In a reverse mortgage, the loan taps into the equity held in your property. These payments do not attract any taxation. Provided that you still reside on the property, there is no obligation to pay back the loan. However, loans must be repaid if the house is sold by owner, spouse, heirs, estate or relative. The amount advanced to borrowers increases with seniority and is based on the youngest spouse’s age. Borrowers have the option of receiving lump sum pay-out, monthly installments, or a line of credit.
While borrowers do not need to worry about payments as they live in the house, the payment is due as soon as both spouses pass away, or cannot continue living in it. In some cases, heirs sell off their property and the first proceeds go toward meeting the loan obligations. If the home value is less than the advanced loan, all the proceeds of the sale go towards the loan and it is considered paid.
Pros
- Borrowers have no obligations to make any monthly payments.

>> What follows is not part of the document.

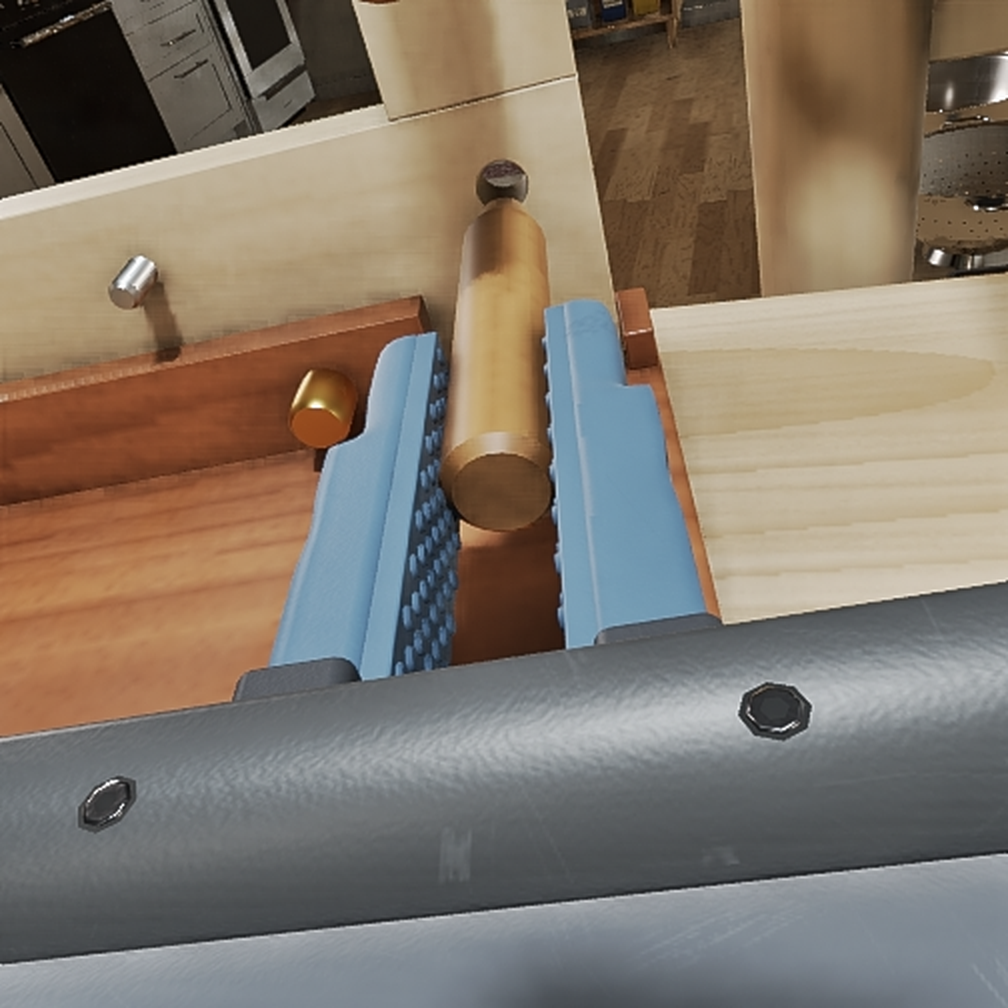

- Advanced loans can settle sudden bills or pay debts.
- The money could be used to pay the existing mortgage.
- The senior can improve their cash flow significantly.
Cons
- Reverse mortgages are expensive.
- Borrowers have to maintain home insurance, keep the property maintained, and pay relevant taxes.
- It makes it complicated for those who wish to leave the house with the family members.
What Next?
If you have chosen to explore the option of reverse mortgages, there are plenty of options available. You can have the loan amount transferred as a lump sum payment, as a line of credit, or as monthly installments. The line of credit allows you to choose the amount you want and when to receive it. The Federal Housing Administration has a limit of $636,150 or a lower appraised value. In any case, you must own the home or have a low mortgage balance to qualify. Finally, the home in question must be your primary residence.